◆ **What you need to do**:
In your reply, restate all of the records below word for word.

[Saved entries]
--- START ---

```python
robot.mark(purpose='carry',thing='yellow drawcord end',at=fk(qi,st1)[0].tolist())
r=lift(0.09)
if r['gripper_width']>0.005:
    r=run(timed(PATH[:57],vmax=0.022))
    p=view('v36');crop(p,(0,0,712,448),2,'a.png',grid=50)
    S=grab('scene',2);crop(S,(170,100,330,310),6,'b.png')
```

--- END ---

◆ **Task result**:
```python
robot.mark(purpose='carry',thing='yellow drawcord end',at=fk(qi,st1)[0].tolist())
r=lift(0.09)
if r['gripper_width']>0.005:
    r=run(timed(PATH[:57],vmax=0.022))
    p=view('v36');crop(p,(0,0,712,448),2,'a.png',grid=50)
    S=grab('scene',2);crop(S,(170,100,330,310),6,'b.png')
```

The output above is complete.